On June 25th, 6 weeks and 6 days after the worst day of my life, I sobbed as I packed up all those clothes. The tiny socks. The soft cotton onesies. The patterned cloth diapers. The beautiful dresses. I felt like I was packing up my broken heart. What I didn’t pack away were the gifts meant for this baby–the cross-stitched blanket; the polka-dotted dress; the yellow duck. And the white dress, pink headband, and tiny socks that her older sister selected for her first outfit. Along with a memory box from the hospital,–with tiny footprints inked inside– and my daughter’s ashes, it’s all I have left.

 

What physical memories have you held onto? What have you let go?

Lost Dreams

…I am furious that I do not have memories of my daughter, for when a baby dies, it is dreams that are lost…

 

“I don’t think most people truly understand how much is lost when a baby dies. You don’t just lose a baby, you lose the 1 and 2 and 10 and 16-year-old she would have become. You lose Christmas mornings and loose teeth and the first days of school. You just lose it all.” 

– Stephanie Page Cole

Anger. It’s one of Kübler-Ross’ stages of grief.

Until recently I hadn’t considered how anger and grief intertwined. When my paternal grandma died, the day before her 95th birthday, I was sad but I didn’t feel angry. She had a wonderful and fulfilled life–married to her husband until he passed 21 years prior. She raised two sons, taught for 40 years, and spent time with her 3 grandchildren in her retirement years.  Two years later my maternal grandpa died. He was 86 years old and had suffered from dementia for several years prior to his death.  He had a long life, raised 6 children, worked incredibly hard, and in his later years spent quality time with 12 grandchildren. I felt sad but almost relieved that he was no longer suffering. I wasn’t angry. I have wonderful memories of these grandparents.

But when my baby, my 2nd daughter, died inside my body, when I experienced contractions, nausea and exhaustion while pushing her out, I became furious. Not immediately but weeks later.

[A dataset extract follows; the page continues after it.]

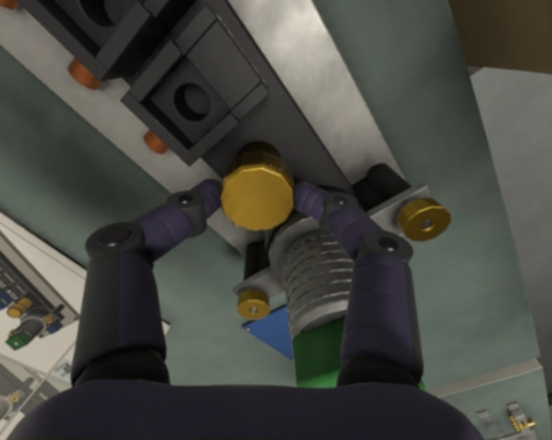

After the shock and numbness dissipated.

I am filled with rage.

I am angry that when, at 37 weeks, I noticed decreased movement, but convinced myself she was moving normally and didn’t seek medical attention.

I am angry that I was skeptical of the safety of ultrasounds and did not have any in the third trimester.

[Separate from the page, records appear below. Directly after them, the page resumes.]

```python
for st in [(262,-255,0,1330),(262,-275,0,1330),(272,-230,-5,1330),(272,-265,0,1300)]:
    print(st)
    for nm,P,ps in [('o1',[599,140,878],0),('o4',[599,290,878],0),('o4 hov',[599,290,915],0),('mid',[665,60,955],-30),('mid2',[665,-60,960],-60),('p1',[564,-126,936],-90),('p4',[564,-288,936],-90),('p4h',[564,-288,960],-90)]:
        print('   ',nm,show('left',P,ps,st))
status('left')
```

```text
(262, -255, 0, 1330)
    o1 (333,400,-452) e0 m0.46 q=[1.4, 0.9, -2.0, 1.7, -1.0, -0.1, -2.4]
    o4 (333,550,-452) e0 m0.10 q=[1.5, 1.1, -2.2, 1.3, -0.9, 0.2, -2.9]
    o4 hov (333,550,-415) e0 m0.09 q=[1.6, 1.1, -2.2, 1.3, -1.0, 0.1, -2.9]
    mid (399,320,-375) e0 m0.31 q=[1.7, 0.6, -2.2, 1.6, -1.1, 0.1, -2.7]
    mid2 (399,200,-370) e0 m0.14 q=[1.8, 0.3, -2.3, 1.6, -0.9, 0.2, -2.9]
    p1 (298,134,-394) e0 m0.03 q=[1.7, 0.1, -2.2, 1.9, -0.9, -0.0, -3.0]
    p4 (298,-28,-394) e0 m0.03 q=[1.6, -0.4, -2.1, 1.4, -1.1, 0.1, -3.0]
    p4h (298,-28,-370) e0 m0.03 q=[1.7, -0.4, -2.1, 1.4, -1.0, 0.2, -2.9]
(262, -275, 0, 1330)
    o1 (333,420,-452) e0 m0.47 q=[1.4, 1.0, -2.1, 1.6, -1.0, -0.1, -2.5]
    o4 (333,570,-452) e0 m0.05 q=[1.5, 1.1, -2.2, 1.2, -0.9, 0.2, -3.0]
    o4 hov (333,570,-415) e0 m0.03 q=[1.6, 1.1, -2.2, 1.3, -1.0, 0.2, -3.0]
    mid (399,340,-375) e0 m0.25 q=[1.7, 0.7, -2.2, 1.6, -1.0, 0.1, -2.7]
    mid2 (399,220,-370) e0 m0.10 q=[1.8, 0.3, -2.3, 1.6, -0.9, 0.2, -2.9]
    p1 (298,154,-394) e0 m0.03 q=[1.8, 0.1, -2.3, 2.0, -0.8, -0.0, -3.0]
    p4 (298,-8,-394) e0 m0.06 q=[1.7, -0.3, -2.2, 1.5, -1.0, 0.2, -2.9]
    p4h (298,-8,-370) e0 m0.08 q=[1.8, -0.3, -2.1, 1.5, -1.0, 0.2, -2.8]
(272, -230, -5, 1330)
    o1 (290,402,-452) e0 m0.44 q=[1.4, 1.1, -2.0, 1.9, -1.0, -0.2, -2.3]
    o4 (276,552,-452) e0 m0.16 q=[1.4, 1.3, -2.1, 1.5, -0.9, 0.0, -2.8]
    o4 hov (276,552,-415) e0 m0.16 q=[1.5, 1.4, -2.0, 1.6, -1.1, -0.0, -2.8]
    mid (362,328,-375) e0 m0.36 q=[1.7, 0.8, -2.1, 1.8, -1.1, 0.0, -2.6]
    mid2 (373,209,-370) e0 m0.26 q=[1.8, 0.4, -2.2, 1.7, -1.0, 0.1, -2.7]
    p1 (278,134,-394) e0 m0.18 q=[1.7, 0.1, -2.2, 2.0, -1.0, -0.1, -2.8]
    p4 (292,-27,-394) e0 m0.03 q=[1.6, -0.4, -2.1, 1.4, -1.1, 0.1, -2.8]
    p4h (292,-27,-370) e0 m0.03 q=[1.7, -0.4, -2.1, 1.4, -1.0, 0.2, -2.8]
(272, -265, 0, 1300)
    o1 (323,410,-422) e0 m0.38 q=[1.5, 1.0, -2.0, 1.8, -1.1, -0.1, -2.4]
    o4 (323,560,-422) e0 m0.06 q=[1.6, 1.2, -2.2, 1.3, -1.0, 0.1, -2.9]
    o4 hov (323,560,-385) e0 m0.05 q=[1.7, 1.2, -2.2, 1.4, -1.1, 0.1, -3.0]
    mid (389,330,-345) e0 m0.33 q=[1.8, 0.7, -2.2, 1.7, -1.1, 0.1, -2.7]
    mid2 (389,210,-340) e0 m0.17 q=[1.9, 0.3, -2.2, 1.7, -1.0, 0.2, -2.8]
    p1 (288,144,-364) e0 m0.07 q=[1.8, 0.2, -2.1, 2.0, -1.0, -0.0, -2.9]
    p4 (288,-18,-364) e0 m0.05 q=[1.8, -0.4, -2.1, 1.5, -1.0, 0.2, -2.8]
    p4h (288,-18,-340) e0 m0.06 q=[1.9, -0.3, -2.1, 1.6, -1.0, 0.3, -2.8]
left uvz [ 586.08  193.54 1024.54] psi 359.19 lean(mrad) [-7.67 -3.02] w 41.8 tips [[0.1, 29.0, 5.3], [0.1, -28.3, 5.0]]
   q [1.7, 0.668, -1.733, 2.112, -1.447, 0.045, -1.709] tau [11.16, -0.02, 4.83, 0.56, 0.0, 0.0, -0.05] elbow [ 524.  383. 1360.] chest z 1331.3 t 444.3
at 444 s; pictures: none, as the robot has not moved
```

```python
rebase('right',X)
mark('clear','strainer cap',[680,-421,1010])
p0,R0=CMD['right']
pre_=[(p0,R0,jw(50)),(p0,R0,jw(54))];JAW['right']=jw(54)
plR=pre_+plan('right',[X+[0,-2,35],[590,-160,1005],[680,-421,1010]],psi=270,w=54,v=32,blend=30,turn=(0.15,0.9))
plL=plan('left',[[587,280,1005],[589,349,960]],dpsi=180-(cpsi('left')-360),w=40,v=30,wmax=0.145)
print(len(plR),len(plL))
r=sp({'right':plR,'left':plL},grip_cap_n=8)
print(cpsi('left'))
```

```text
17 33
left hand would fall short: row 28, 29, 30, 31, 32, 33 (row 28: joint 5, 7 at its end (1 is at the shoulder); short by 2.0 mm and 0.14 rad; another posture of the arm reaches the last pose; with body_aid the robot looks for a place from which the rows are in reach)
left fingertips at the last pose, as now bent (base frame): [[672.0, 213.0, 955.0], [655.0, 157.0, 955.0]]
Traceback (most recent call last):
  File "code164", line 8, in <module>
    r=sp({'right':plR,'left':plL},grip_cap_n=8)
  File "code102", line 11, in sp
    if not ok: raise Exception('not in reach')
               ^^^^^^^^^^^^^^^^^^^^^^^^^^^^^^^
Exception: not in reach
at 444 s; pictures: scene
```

I am angry that I endured a pregnancy of nausea and vomiting, heartburn, sleep deprived nights, and uncomfortable-ness only to have my baby die.

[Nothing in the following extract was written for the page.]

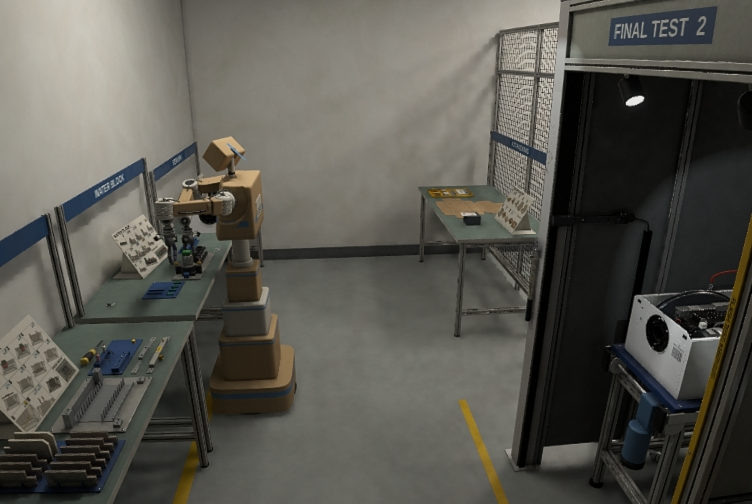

I am angry that if I were destined to lose my daughter it didn’t happen at 9 weeks, 12 weeks, 18 weeks or 26 weeks. Anything but 40 weeks.

I am angry that I said things like “I’m never doing this again,” “thank goodness this is the last time I’ll ever be pregnant”  and “there won’t be any trying for a boy.”

I am angry that my careful child spacing failed–that my living daughter will either be an only child or not, but she will not sing to, read to, or play with a sibling who is four years younger than her.

I am angry with my body for betraying me and my baby.

I am angry that I failed to keep my baby safe–perhaps the most important job a mother has.

And I am furious that I do not have memories of my daughter, for when a baby dies, it is dreams that are lost.

We’ll go to the beach with a 2 month old and 4-year-old. I’ll have my summer maternity leave with my baby. At Thanksgiving we’ll need to bring two car seats on the plane. Next summer we should visit my parents, the girls will be one year and five years. We’ll go to Disney World when the girls are five and nine. The girls will have each other to play with and color with. Eventually they can have the two downstairs bedrooms. Or will the want to share a room? We should remodel the downstairs bathroom so they have space for hair dryers and makeup…

Lost dreams, lost life. Not just the loss of my baby’s life, the loss of my family, the loss of my dreams for all of us.

What short-term and long-term dreams were lost when your baby died?